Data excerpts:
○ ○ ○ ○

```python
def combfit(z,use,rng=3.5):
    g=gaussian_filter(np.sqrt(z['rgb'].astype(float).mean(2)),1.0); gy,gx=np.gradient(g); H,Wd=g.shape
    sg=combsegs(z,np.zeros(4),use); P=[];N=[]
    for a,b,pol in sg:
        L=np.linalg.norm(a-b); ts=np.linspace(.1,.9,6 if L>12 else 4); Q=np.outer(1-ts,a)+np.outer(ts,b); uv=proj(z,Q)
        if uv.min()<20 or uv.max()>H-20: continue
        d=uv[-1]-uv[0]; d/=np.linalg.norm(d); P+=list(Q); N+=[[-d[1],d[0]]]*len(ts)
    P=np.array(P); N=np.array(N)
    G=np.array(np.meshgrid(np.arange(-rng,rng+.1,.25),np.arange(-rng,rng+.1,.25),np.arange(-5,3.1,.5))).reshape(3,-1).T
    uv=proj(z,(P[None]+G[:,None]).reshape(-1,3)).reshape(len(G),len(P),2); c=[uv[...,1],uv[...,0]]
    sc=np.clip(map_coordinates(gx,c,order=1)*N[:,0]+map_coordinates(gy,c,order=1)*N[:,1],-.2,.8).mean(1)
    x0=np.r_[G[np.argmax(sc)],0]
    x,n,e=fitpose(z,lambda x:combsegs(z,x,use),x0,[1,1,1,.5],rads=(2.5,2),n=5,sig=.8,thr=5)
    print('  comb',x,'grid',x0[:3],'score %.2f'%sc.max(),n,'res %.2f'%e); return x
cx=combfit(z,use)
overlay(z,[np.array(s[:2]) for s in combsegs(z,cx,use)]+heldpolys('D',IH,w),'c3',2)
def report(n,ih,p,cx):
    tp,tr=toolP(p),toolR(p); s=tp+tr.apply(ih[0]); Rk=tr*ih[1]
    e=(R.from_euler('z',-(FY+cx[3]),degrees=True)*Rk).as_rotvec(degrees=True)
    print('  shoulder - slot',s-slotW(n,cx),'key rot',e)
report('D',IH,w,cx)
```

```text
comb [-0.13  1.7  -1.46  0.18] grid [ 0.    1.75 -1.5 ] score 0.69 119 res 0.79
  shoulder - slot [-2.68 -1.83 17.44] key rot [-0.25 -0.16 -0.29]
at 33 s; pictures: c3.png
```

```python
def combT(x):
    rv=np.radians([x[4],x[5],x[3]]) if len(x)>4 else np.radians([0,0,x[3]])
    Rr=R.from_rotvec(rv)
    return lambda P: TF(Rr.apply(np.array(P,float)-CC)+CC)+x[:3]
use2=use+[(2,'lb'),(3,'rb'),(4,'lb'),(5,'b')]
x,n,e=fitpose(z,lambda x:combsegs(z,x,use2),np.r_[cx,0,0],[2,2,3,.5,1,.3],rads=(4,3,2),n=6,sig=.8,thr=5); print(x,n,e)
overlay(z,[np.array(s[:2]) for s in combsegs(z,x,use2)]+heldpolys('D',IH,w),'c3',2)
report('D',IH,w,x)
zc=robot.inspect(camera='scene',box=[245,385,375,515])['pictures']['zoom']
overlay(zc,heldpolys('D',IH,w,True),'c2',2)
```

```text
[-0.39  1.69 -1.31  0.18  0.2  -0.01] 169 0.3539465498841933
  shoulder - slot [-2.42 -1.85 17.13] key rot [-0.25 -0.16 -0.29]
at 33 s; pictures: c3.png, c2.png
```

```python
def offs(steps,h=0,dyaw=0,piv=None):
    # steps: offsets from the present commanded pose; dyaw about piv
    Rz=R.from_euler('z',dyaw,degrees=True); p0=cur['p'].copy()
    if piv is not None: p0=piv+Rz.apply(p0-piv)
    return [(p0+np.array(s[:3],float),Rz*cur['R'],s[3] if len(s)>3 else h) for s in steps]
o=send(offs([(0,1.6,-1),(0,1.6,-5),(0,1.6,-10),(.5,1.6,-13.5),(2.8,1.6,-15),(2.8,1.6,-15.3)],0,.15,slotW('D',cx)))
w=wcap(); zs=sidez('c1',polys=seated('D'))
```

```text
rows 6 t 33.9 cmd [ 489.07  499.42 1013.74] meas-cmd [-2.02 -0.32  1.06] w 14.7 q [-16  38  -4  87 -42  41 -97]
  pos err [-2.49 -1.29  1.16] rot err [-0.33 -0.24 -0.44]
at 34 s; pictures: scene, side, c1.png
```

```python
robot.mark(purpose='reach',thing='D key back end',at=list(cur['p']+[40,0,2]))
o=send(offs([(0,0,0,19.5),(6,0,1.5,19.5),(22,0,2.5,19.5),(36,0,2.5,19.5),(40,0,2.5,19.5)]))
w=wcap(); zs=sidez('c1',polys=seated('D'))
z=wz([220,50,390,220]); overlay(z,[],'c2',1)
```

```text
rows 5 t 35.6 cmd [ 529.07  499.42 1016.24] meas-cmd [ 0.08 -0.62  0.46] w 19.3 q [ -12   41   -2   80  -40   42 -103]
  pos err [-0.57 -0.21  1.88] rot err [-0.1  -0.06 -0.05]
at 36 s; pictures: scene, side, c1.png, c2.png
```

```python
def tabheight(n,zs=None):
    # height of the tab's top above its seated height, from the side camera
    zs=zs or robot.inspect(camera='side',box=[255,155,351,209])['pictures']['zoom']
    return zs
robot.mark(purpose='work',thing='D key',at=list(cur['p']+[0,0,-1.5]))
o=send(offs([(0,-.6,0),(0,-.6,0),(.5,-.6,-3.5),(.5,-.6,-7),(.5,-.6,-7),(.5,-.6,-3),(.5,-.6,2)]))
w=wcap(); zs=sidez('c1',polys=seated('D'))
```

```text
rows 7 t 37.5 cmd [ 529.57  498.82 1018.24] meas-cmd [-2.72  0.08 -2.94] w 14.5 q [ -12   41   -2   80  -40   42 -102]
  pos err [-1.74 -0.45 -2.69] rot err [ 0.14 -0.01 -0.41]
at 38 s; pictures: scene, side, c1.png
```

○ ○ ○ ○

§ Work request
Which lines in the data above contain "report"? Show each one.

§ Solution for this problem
def report(n,ih,p,cx):
report('D',IH,w,cx)
report('D',IH,w,x)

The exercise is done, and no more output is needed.